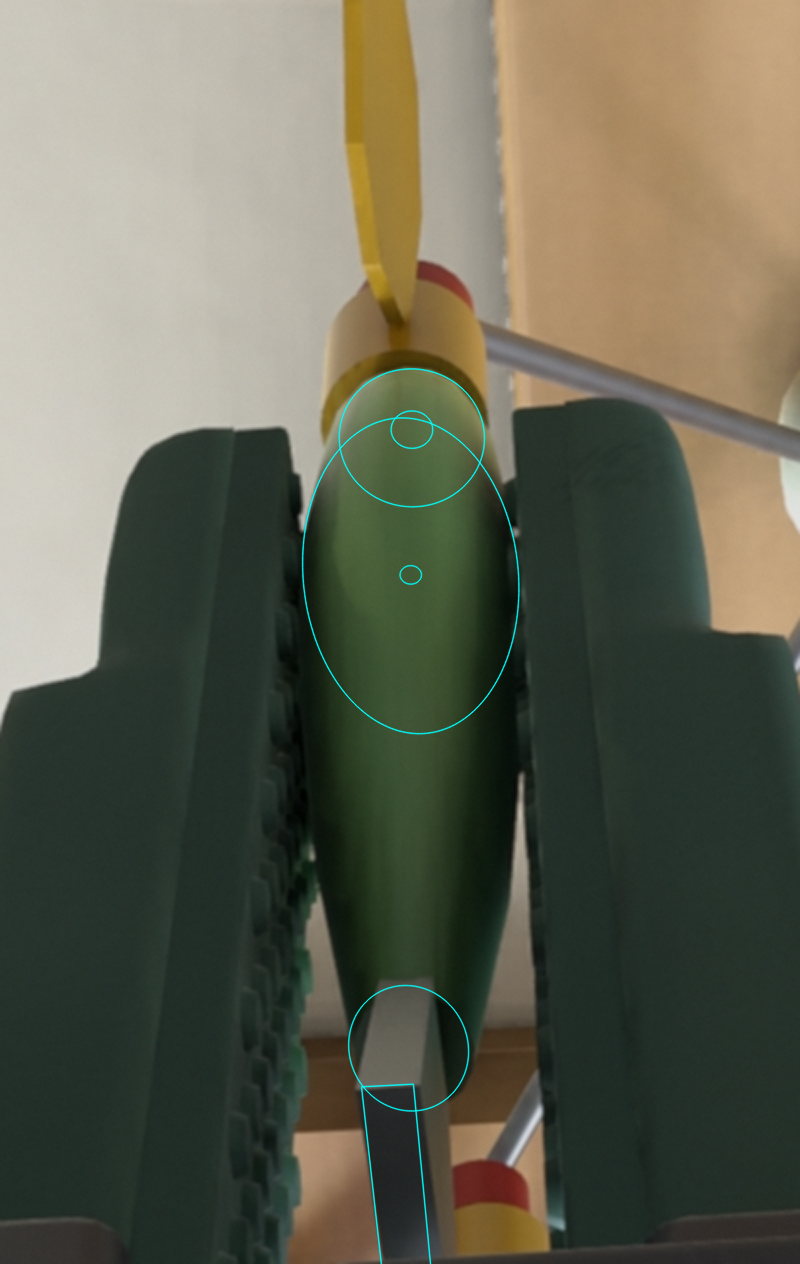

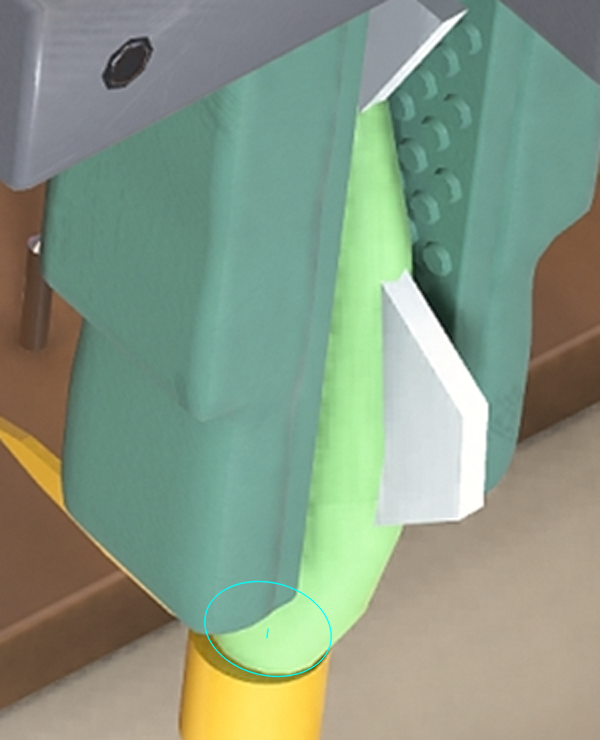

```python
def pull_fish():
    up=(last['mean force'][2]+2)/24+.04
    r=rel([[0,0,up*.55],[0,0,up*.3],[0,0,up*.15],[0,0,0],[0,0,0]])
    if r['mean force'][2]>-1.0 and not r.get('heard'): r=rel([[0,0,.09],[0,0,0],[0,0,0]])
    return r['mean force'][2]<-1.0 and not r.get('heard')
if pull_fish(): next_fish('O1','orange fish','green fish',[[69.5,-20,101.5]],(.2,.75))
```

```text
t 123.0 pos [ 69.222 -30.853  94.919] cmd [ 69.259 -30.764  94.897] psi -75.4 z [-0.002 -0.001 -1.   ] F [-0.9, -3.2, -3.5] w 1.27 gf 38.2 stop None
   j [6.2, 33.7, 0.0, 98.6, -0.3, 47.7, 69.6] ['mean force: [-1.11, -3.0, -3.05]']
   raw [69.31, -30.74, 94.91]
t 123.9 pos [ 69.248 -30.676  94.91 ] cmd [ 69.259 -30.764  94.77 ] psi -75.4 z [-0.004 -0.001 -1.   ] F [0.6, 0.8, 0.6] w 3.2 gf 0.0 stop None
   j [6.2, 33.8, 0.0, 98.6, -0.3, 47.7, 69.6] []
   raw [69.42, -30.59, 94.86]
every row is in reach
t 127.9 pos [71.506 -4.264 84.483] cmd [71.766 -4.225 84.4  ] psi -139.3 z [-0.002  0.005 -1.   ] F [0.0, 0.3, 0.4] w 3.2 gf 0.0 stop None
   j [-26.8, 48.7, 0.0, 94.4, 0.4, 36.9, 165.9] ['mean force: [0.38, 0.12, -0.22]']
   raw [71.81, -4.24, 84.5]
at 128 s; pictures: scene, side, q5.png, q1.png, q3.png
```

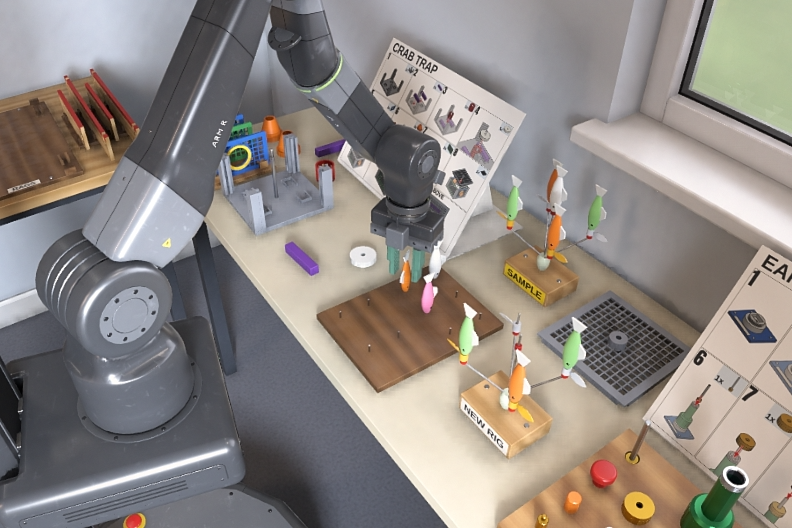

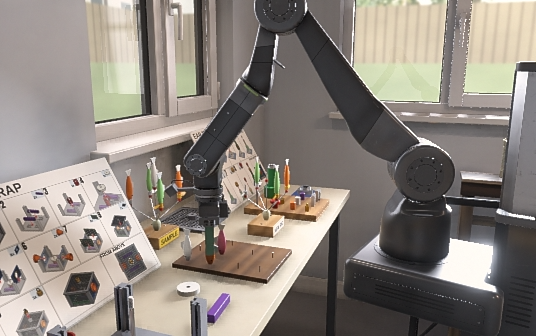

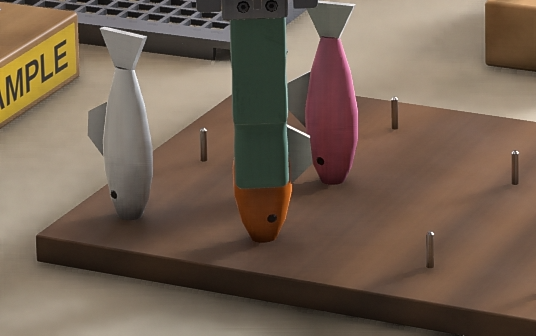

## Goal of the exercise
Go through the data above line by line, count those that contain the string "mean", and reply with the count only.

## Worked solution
5